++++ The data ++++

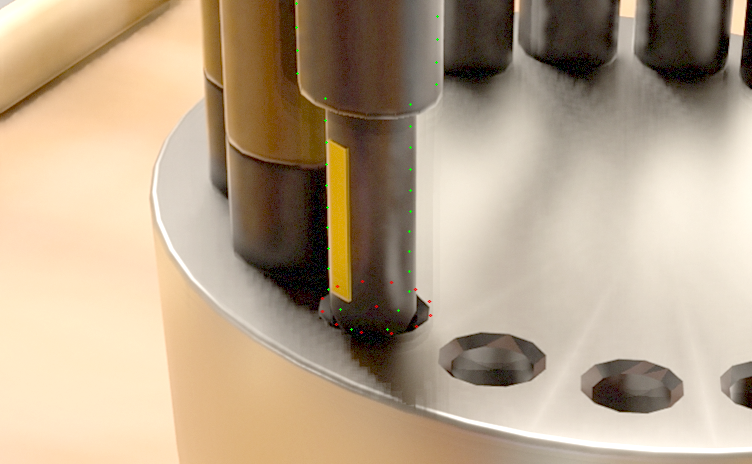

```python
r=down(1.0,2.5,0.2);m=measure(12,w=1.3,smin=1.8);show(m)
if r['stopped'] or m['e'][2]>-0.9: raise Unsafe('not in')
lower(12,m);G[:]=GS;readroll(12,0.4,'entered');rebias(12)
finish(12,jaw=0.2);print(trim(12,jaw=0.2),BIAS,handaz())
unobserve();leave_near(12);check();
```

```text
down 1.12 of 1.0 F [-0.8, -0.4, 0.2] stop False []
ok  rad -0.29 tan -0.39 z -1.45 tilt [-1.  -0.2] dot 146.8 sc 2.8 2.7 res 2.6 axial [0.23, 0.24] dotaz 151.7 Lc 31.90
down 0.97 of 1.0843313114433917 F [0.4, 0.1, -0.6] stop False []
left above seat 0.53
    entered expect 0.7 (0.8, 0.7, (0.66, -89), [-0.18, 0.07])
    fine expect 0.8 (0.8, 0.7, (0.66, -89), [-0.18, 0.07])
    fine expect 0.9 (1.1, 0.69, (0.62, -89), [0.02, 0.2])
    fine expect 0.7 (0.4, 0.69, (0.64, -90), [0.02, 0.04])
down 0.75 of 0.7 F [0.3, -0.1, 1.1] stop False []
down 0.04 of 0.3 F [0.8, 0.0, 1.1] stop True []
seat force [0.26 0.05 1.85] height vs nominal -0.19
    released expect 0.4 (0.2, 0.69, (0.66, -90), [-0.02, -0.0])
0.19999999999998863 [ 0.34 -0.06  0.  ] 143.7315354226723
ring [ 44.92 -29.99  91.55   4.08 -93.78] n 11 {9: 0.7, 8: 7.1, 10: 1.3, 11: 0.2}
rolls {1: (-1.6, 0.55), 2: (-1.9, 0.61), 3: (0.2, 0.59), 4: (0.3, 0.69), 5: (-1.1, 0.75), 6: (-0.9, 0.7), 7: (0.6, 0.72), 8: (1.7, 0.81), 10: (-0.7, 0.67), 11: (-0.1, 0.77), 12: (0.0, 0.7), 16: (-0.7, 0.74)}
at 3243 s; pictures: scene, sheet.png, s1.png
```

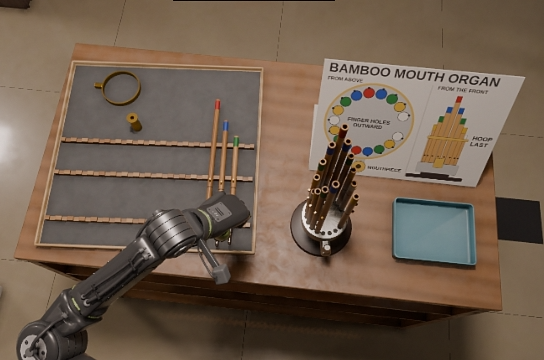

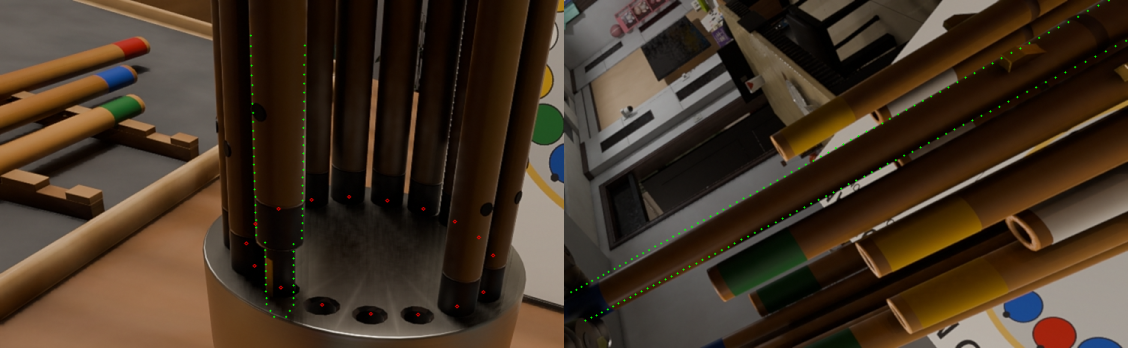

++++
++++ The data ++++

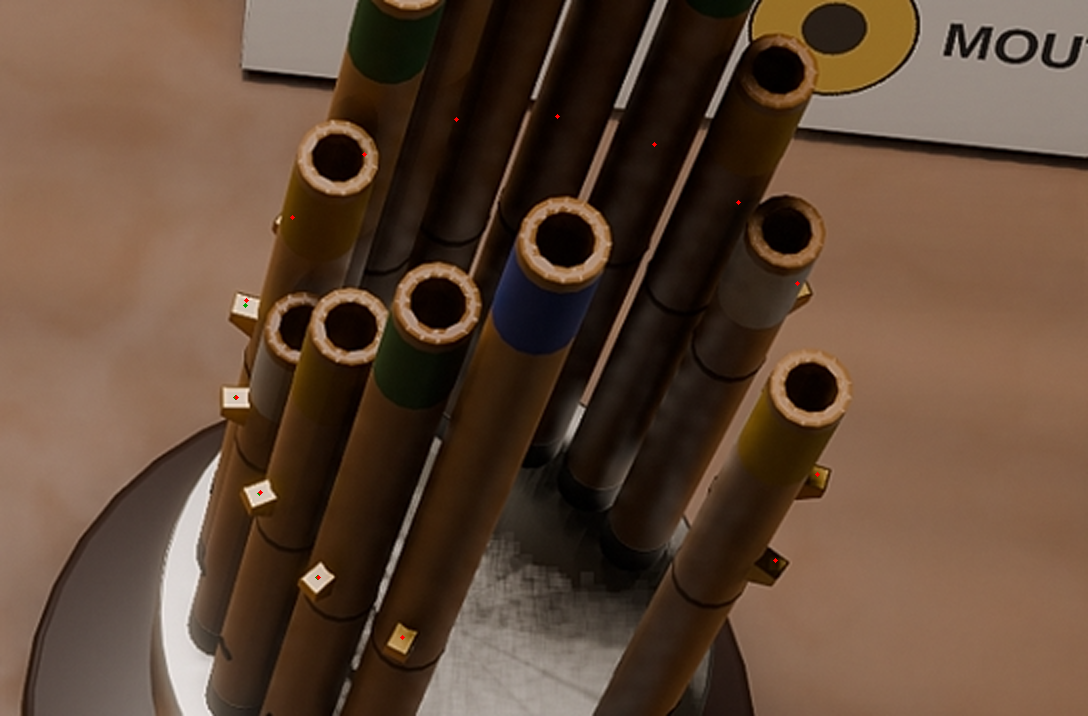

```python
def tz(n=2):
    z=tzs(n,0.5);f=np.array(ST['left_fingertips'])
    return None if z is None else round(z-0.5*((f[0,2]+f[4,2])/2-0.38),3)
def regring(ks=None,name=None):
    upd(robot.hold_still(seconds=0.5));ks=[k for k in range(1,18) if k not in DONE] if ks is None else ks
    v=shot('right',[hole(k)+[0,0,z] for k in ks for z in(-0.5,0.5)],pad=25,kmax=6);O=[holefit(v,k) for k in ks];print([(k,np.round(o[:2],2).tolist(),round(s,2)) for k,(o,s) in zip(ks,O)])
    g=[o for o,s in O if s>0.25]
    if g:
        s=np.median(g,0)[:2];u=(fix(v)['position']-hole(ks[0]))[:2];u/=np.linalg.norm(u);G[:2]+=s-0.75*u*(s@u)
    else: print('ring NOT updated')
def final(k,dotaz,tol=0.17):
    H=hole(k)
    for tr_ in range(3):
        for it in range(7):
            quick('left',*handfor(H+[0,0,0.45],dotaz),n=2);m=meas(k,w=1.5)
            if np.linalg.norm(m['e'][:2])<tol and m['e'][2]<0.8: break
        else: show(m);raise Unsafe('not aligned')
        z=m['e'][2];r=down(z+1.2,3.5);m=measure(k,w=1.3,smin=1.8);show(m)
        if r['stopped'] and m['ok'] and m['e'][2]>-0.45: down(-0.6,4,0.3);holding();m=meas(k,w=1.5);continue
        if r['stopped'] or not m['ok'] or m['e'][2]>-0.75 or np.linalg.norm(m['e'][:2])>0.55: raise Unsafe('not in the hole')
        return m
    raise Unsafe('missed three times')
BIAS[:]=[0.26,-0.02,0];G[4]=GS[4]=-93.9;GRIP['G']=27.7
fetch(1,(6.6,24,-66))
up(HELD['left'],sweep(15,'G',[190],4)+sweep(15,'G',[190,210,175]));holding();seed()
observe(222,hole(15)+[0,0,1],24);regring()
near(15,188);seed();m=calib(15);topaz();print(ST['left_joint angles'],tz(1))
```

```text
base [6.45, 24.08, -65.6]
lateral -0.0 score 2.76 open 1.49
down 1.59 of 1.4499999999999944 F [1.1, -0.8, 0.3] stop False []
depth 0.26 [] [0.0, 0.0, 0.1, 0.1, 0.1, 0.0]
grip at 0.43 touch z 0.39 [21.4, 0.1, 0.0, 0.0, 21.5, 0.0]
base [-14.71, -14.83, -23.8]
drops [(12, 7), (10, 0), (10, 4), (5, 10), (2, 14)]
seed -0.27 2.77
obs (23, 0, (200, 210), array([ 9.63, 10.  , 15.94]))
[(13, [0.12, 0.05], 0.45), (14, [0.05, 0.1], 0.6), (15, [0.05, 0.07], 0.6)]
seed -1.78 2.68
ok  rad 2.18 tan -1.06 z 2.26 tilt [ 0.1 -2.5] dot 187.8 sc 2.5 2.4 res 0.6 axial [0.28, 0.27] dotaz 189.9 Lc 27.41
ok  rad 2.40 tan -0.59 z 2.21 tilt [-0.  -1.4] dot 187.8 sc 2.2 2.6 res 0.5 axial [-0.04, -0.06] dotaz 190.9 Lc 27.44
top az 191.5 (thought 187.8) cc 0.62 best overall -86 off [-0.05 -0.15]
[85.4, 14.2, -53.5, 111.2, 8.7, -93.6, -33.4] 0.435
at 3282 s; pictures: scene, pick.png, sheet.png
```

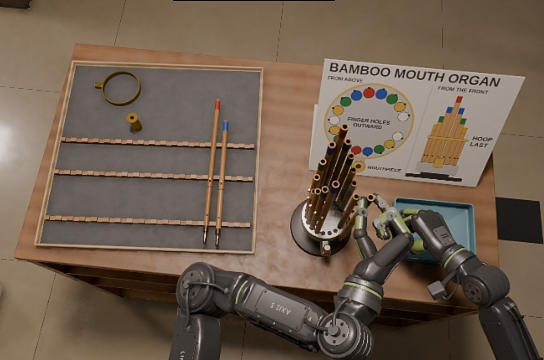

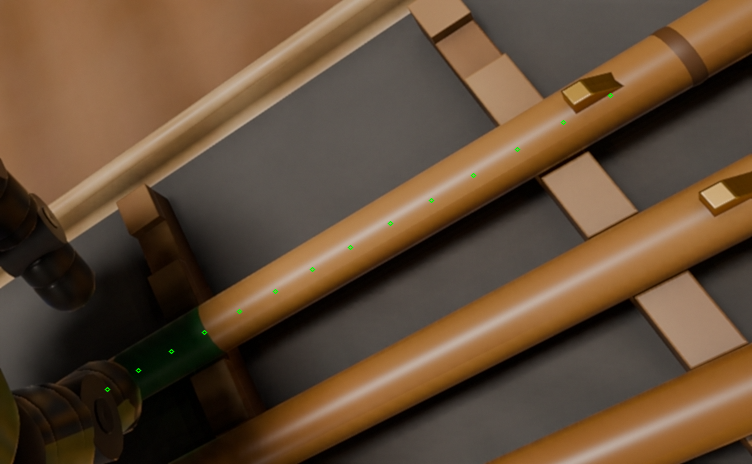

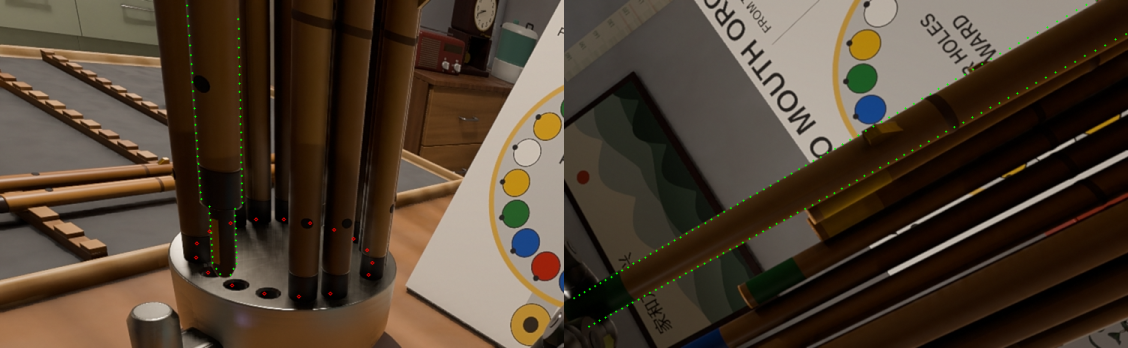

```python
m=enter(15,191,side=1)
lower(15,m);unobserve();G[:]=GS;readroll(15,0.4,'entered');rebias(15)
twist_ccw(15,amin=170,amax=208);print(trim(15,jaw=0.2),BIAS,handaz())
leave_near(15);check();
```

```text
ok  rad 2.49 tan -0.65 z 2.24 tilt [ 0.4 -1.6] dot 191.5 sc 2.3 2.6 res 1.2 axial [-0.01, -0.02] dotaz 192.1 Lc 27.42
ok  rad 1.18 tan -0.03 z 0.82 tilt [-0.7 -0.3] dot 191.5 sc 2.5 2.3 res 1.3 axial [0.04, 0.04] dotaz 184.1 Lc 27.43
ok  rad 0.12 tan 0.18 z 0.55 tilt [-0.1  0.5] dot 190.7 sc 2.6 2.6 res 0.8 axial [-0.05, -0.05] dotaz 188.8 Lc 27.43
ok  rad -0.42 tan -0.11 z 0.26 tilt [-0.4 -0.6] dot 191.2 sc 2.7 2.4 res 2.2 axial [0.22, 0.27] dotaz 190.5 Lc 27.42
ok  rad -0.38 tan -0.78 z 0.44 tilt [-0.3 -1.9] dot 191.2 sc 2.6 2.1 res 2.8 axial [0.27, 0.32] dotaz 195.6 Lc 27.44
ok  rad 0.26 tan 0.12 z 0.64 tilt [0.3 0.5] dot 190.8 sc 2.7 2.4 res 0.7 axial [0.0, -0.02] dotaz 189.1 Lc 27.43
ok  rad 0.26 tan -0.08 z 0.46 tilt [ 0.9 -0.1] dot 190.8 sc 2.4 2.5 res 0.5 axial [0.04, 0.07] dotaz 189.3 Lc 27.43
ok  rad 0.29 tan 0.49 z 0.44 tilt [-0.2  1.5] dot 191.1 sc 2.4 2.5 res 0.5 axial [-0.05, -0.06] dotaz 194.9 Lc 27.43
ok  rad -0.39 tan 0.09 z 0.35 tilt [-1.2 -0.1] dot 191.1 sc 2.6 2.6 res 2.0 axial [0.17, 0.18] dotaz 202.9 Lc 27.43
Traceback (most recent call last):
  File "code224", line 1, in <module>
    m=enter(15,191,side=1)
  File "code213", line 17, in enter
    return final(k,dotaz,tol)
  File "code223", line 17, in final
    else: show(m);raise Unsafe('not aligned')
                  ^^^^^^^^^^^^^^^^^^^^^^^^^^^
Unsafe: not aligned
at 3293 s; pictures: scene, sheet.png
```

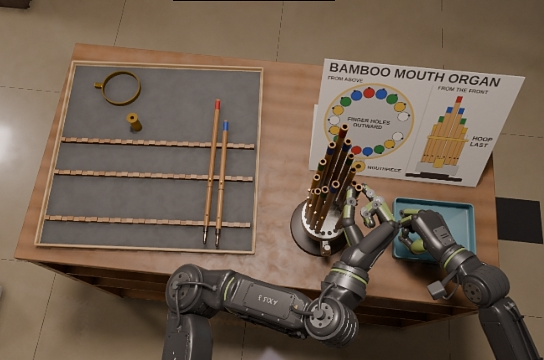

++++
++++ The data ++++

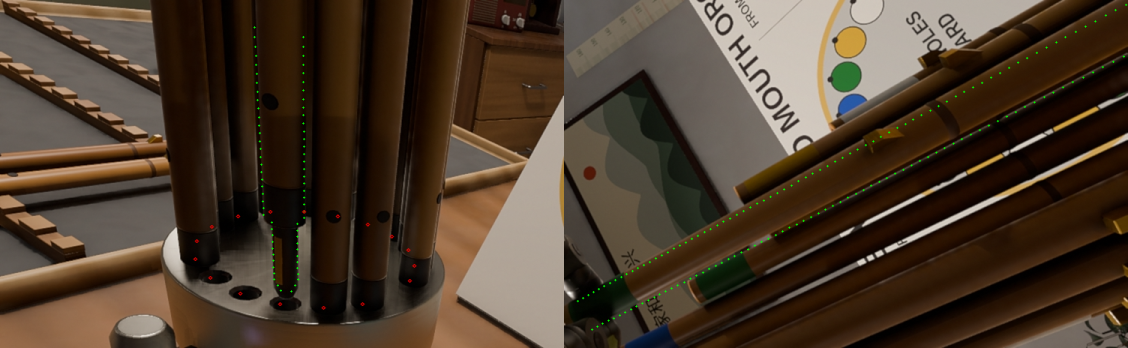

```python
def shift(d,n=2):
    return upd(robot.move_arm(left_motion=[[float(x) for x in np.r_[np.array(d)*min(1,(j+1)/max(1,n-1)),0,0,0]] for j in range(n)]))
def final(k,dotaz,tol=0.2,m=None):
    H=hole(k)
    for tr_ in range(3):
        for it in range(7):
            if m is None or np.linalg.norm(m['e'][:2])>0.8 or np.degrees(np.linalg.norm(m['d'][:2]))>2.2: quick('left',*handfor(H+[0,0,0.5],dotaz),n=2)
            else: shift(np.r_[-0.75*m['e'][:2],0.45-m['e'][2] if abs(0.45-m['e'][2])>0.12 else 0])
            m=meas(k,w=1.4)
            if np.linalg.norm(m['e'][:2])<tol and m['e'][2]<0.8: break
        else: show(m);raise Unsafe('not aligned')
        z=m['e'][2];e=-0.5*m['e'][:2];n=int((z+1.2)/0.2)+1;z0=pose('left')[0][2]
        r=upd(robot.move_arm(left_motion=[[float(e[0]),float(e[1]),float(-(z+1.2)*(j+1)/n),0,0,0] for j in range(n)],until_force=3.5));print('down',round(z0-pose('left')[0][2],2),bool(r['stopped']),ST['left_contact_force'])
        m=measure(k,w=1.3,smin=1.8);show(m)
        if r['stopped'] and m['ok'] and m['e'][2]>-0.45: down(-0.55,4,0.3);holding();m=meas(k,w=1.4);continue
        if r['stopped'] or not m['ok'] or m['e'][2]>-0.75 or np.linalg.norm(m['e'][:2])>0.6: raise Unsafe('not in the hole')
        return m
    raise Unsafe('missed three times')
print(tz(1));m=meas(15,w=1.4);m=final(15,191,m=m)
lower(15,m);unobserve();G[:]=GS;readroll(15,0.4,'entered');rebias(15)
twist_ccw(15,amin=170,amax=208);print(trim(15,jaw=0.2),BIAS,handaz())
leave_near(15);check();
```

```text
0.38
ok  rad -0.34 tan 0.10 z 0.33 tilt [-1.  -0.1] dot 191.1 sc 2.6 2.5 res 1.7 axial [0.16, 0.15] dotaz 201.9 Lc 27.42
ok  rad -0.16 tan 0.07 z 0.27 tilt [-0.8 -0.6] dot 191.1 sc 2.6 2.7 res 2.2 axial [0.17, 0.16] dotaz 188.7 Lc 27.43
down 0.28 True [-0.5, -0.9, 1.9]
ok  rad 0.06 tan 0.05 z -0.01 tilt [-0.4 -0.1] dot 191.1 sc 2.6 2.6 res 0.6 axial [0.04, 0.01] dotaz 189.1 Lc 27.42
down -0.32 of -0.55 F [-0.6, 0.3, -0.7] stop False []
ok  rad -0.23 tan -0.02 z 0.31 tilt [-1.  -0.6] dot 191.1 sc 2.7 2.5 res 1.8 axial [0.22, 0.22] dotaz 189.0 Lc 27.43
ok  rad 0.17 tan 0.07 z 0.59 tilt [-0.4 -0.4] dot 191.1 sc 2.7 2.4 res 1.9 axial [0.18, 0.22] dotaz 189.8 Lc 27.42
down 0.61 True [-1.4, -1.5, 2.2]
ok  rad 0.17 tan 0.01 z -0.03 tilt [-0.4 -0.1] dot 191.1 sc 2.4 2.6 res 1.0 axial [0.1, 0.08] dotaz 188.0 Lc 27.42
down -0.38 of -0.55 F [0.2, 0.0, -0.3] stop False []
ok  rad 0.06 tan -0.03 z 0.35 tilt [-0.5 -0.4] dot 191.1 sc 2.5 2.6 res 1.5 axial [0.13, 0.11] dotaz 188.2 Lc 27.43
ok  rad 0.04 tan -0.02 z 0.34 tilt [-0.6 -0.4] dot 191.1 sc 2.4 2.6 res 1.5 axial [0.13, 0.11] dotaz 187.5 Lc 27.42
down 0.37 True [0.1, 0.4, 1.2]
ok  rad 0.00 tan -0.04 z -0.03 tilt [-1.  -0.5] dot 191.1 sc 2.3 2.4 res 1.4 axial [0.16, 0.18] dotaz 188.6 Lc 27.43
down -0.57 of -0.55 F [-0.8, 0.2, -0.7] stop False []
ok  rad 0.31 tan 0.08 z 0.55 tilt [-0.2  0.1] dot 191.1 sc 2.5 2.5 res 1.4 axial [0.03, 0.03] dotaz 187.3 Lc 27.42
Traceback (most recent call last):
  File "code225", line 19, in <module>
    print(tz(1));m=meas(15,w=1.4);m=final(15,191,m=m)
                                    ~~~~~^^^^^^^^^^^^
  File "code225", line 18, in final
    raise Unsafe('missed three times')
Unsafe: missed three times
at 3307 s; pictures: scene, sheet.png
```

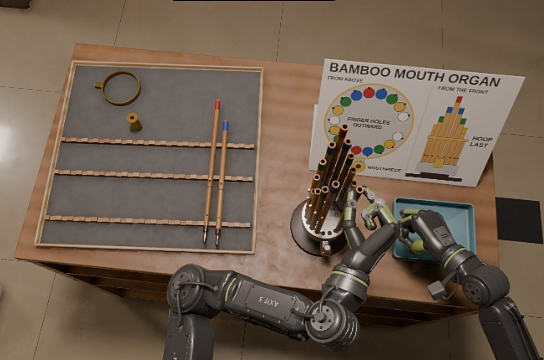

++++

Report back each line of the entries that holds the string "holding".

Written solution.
        if r['stopped'] and m['ok'] and m['e'][2]>-0.45: down(-0.6,4,0.3);holding();m=meas(k,w=1.5);continue
up(HELD['left'],sweep(15,'G',[190],4)+sweep(15,'G',[190,210,175]));holding();seed()
        if r['stopped'] and m['ok'] and m['e'][2]>-0.45: down(-0.55,4,0.3);holding();m=meas(k,w=1.4);continue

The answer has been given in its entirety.